No, Ms Gardner, men do NOT have to get into this hobby – and certainly not to shore up your or anyone else’s business! If you’ve had jam for a time and now need to prepare for a lean season do what’s necessary to prepare for that season, but do not insist men have to get involved in a feminine, decorative artform.
As one post on Debbie Schlussel’s site said …
“I get much more enjoyment out of using real wrenches on real lug nuts. [Rather than stickers and paper.] There’s something about men that makes us prefer to fix things instead of decorate things.”
And Against the Motion
I rather think that Ms Schlussel was not impressed with this article, either. I wonder what gave it away? Could it have been her opening remarks that …
Readers of this site know that I document the frequent attempts in America to feminize America’s men and blur the genders.
or was it perhaps her closing remarks …
Men and scrapbooking. Al-Qaeda and the rest of the world are training their men to destroy us and we’re training our men to . . . be women.
In fact she hit the nail on the head!
I also have to agree whole-heartedly that the best bit of the whole thing was Mike Cargill, a product manager for car-parts maker Axiom Automotive in Phoenix, who says he …
… enjoys sitting down with his 10-year-old daughter and flipping through the scrapbooks his wife makes, but he’s not about to start laying out new pages. “Working in the automotive industry, you’re never going to see me walk into work with a scrapbook under my arm,” Mr.
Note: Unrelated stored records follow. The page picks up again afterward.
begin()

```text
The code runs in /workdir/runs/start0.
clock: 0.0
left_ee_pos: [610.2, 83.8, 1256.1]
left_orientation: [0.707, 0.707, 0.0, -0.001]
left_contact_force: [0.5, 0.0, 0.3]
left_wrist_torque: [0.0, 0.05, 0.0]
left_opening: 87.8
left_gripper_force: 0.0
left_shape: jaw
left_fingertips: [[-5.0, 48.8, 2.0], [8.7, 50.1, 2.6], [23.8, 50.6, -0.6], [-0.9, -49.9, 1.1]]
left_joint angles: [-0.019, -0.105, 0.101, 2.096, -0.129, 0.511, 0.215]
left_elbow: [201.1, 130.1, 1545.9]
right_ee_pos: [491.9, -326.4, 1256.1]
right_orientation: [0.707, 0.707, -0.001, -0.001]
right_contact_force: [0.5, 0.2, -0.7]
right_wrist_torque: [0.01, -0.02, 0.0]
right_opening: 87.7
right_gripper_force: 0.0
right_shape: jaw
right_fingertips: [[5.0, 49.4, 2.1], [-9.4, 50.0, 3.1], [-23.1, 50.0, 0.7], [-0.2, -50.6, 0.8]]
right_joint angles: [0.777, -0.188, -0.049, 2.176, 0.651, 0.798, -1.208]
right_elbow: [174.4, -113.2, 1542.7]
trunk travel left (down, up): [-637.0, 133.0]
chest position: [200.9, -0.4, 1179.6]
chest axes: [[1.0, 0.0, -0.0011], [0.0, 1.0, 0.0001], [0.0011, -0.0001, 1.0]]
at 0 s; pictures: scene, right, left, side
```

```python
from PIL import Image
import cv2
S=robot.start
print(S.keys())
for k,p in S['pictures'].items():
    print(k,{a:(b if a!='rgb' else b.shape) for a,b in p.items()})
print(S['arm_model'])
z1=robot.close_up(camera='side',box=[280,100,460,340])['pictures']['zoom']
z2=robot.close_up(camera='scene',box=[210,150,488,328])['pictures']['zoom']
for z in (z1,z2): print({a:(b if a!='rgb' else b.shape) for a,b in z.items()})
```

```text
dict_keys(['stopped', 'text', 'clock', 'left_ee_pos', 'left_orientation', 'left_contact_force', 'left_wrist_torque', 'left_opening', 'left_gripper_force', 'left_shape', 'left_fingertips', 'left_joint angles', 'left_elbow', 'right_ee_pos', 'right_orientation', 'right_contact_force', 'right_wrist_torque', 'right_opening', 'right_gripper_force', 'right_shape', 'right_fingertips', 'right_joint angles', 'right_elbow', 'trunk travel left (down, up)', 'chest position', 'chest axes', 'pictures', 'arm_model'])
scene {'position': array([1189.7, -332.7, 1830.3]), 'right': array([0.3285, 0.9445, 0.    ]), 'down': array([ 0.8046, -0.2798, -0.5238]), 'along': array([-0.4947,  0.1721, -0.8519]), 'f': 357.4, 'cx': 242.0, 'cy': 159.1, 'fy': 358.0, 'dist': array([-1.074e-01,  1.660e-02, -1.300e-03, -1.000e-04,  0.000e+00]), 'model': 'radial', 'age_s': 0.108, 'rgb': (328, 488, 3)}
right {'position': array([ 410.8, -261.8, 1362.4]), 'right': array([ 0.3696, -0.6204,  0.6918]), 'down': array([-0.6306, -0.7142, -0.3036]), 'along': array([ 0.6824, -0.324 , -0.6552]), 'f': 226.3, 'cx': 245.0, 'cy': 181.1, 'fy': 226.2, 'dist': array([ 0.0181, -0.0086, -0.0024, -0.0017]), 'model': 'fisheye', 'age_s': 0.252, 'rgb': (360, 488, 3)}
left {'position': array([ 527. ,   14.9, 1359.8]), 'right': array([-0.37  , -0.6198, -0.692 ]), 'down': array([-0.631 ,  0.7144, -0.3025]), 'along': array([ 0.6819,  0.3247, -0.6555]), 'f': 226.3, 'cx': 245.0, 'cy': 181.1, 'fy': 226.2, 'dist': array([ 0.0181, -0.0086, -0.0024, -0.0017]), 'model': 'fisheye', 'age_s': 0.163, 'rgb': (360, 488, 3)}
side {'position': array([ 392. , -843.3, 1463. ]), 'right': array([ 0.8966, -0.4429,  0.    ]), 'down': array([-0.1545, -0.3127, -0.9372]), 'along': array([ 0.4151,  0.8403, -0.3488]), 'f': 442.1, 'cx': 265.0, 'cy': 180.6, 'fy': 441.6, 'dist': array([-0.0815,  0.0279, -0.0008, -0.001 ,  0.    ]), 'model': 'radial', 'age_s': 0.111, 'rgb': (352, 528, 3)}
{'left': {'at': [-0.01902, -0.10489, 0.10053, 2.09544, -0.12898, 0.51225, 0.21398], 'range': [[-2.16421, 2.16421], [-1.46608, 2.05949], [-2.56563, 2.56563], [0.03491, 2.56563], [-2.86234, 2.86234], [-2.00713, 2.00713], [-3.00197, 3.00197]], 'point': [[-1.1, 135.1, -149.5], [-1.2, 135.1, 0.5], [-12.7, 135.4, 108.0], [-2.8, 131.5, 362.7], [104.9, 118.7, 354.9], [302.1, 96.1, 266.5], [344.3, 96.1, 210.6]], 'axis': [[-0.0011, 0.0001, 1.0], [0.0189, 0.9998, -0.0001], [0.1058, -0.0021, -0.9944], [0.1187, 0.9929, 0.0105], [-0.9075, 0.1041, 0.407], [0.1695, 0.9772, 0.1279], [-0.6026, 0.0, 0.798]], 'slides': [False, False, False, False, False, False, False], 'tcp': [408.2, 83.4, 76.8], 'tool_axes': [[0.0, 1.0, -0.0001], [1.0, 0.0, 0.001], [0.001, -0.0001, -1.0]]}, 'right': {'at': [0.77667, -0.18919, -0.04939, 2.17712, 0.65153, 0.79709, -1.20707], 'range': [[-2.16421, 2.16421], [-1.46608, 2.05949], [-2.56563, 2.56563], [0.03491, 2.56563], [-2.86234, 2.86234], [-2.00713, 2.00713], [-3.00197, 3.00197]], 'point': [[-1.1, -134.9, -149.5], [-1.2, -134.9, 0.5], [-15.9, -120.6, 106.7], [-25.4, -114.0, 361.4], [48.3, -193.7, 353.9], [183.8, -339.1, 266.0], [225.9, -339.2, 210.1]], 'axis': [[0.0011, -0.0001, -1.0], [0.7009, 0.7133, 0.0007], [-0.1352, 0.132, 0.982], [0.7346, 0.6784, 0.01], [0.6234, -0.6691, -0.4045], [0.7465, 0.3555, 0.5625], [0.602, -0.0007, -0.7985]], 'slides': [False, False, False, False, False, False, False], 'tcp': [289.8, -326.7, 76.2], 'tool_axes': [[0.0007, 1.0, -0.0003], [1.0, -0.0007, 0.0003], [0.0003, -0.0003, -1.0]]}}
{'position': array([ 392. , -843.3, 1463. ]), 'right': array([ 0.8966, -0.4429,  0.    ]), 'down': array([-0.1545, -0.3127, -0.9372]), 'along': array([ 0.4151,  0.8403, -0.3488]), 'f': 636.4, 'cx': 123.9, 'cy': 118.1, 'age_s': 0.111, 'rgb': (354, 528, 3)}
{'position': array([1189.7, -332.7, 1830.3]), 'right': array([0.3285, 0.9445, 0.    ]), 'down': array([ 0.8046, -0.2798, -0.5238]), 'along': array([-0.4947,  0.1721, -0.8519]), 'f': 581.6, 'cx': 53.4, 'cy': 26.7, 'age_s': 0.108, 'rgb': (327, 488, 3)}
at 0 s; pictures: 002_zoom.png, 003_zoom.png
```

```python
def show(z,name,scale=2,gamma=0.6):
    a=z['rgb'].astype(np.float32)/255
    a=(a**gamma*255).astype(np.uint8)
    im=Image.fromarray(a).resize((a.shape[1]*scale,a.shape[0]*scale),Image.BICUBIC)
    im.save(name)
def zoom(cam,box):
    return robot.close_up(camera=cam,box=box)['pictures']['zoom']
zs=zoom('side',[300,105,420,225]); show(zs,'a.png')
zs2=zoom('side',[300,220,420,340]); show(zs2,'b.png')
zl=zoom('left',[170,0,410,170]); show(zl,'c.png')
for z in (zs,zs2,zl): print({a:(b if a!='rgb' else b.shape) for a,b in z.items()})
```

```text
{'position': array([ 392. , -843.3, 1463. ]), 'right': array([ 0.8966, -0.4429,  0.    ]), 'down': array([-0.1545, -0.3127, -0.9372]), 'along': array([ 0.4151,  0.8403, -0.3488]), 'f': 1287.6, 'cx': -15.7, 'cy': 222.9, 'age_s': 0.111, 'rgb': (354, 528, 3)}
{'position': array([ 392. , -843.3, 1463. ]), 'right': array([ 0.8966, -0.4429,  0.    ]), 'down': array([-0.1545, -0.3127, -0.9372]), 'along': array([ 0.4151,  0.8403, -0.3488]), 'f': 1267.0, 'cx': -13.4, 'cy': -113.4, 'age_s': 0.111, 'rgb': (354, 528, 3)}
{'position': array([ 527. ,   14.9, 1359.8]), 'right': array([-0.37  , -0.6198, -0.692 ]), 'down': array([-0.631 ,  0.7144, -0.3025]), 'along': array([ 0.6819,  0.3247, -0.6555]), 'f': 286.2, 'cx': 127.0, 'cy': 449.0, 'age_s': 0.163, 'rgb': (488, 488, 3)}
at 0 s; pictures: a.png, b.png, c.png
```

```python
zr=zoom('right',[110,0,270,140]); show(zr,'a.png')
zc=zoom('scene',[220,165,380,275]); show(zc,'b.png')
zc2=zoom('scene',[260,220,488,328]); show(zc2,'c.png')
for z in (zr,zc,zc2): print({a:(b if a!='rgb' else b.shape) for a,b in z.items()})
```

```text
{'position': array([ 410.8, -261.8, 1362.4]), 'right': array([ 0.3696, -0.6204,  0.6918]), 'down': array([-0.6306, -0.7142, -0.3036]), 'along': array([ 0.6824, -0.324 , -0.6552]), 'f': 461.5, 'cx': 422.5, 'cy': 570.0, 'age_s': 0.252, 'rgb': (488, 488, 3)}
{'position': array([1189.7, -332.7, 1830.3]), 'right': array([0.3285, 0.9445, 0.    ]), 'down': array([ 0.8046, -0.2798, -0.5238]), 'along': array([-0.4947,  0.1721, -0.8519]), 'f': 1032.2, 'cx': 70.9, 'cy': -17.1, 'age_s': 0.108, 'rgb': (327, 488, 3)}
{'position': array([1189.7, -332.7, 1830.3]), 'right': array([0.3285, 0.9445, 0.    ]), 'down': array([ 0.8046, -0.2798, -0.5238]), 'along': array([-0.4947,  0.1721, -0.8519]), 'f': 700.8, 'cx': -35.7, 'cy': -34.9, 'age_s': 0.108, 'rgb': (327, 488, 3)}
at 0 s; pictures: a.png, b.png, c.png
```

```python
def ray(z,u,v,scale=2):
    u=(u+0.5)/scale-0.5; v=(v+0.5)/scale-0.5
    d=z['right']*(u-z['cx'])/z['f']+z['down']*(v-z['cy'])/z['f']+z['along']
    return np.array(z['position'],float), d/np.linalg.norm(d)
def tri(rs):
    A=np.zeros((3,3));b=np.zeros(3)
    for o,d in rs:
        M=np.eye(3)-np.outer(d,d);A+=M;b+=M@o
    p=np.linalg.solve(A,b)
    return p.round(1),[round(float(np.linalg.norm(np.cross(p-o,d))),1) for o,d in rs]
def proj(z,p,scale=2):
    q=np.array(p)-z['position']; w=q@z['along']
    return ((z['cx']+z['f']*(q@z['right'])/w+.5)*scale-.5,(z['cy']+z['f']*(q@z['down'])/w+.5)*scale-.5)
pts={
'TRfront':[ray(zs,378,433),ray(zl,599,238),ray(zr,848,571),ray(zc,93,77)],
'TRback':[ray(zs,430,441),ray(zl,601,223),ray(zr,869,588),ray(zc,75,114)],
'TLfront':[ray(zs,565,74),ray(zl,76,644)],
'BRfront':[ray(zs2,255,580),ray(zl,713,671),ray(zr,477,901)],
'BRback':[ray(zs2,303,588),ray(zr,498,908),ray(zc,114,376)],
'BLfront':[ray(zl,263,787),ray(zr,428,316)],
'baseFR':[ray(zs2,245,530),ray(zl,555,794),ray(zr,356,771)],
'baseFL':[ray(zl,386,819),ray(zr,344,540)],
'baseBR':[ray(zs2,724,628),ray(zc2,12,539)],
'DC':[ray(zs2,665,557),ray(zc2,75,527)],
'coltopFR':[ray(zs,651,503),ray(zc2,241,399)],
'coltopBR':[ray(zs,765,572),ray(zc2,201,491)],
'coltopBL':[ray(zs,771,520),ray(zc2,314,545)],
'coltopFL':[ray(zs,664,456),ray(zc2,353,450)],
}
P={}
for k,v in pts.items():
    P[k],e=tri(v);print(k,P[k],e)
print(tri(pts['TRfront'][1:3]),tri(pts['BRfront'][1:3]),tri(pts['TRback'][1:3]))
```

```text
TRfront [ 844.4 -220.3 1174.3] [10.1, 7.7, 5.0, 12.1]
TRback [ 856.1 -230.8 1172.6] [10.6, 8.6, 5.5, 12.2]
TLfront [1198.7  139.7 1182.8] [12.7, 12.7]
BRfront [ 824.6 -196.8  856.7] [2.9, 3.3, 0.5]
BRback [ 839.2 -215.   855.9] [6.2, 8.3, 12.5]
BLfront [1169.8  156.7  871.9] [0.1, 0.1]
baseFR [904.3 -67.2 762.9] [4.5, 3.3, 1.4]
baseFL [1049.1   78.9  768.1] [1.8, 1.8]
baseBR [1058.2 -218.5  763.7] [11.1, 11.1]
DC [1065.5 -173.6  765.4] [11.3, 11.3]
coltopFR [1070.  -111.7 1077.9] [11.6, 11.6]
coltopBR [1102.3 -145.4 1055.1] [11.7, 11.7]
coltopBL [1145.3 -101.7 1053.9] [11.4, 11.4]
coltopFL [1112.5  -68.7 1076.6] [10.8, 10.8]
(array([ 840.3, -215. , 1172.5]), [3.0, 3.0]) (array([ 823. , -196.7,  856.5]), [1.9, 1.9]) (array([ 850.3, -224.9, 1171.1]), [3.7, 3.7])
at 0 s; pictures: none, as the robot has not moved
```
Cargill says. “I would probably have to cash in my Man Card.”
There’s a world of difference between appreciating and using a family scrapbook to have quality time and discussion with your children, and insisting a man has to make one. Ladies, we don’t appreciate the caveman image where he pulls his woman along by her hair. Neither should we pull a man along by his necktie to the scrapbooking table.
I’m also inclined to leave the final word with Mr Cargill.
I am the Mike Cargill that you excerpted from the WSJ article on Men and Scrapbooking.
Your blog is hilarious and RIGHT ON THE MONEY. I must say that I found it pitiable and hilarious that the scrapbooking industry has tried to target me as a “new market”. I can understand men needing to connect to their kids, document hobbies, or single dads trying to find ways to build bridges to their daughters….but, seriously…SCRAPBOOKING???
I think I speak for the vast majority of men who are not “testicularly challenged” when I say that there is no way that I would be caught or “not-caught” dipping into any estrogen-laden hobbies anytime soon. It is the hazing of traditional boundaries that has caused men to stop being men. It may even be the reason why some women have started BECOMING men.
I can’t create an egg, and you can’t fertilize one. And from there the boundaries begin and should not end. Men did just fine existing in most ways (except for taking out the trash and wiping our feet on the doormat) until somebody decided our job was to be male but not manly. Testosterone is God’s gift to me and I will use it in judiciously massive doses until the day my creator ceases to find me amusing to Him.
Now I have to go start my motorcycle, hit the road, and scare some screams out of the effeminate male commuters in their hybrid SUV’s.
The Nub of the Issue
So here we are … Is this simply a self-preservation tactic by the scrapbooking industry? Or another nail in the coffin of the American Man?